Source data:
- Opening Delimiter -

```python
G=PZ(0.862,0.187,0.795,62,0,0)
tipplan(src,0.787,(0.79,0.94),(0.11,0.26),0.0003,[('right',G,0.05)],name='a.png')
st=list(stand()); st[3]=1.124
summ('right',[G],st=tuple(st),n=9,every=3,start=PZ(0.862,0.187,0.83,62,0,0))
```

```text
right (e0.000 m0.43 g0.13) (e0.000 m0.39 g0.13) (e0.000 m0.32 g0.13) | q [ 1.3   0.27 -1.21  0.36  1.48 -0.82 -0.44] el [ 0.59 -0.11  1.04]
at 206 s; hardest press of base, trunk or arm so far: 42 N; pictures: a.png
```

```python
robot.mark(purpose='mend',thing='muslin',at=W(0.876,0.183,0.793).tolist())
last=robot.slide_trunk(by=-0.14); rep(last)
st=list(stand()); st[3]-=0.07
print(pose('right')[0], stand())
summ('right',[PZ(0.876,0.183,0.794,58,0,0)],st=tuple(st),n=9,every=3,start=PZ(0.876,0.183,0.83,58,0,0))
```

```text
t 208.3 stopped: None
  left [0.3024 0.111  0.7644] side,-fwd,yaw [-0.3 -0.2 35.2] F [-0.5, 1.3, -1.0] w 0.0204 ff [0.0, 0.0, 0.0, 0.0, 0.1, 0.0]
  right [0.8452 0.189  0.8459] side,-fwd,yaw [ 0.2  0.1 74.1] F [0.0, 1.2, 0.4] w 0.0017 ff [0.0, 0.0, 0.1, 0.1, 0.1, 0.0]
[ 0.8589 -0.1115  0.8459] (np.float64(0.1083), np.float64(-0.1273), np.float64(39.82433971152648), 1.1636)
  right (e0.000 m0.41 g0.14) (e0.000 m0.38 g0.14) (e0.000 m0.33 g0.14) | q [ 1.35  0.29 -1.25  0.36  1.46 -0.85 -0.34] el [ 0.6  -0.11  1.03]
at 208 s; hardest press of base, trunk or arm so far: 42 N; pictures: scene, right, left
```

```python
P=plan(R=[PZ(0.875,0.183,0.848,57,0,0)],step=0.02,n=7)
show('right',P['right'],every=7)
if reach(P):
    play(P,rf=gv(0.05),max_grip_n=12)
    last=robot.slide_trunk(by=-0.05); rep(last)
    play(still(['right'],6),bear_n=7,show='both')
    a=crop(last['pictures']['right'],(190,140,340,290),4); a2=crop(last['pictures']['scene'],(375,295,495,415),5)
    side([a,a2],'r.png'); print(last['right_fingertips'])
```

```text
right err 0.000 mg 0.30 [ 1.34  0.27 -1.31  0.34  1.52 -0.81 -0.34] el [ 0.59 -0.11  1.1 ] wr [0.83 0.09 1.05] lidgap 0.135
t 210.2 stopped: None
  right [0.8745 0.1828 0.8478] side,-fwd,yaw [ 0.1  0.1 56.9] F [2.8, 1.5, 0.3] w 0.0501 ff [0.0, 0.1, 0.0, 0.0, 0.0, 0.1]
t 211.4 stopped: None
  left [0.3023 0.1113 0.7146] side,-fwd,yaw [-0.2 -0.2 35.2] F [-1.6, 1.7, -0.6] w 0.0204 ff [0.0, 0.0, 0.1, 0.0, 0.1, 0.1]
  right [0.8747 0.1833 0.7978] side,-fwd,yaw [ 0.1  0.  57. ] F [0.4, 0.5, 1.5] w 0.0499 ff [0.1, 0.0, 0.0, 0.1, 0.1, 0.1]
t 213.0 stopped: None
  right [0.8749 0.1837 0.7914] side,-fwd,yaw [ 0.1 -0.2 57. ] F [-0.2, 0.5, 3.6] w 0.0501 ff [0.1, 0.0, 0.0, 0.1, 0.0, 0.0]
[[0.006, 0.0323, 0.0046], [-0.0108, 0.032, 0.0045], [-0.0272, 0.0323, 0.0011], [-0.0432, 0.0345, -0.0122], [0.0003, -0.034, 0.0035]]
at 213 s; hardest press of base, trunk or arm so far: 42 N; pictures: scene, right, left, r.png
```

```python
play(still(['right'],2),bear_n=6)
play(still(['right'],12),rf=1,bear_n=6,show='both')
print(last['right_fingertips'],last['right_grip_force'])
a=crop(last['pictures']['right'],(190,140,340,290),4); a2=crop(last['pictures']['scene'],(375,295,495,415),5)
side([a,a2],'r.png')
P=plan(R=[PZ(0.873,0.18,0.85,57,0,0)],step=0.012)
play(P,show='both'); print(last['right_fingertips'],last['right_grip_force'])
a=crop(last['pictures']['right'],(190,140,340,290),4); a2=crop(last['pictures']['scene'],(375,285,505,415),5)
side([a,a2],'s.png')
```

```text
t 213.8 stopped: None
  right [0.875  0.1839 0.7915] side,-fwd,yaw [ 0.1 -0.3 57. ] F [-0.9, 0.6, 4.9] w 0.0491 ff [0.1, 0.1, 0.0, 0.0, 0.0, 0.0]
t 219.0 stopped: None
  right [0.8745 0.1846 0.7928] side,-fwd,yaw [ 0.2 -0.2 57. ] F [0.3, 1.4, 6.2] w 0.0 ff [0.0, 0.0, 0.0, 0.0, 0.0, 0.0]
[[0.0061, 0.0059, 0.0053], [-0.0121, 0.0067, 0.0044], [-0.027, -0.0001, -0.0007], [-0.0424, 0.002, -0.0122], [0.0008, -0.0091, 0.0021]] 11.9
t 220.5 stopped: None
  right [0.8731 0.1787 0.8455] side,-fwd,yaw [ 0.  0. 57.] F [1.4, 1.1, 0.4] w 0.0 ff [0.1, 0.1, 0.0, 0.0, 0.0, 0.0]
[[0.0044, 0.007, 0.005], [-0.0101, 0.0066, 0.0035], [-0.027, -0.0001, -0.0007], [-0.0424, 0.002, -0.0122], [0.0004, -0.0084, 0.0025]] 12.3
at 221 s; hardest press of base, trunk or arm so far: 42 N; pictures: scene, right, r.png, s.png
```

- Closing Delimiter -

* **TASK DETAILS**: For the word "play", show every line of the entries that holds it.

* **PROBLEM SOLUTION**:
    play(P,rf=gv(0.05),max_grip_n=12)
    play(still(['right'],6),bear_n=7,show='both')
play(still(['right'],2),bear_n=6)
play(still(['right'],12),rf=1,bear_n=6,show='both')
play(P,show='both'); print(last['right_fingertips'],last['right_grip_force'])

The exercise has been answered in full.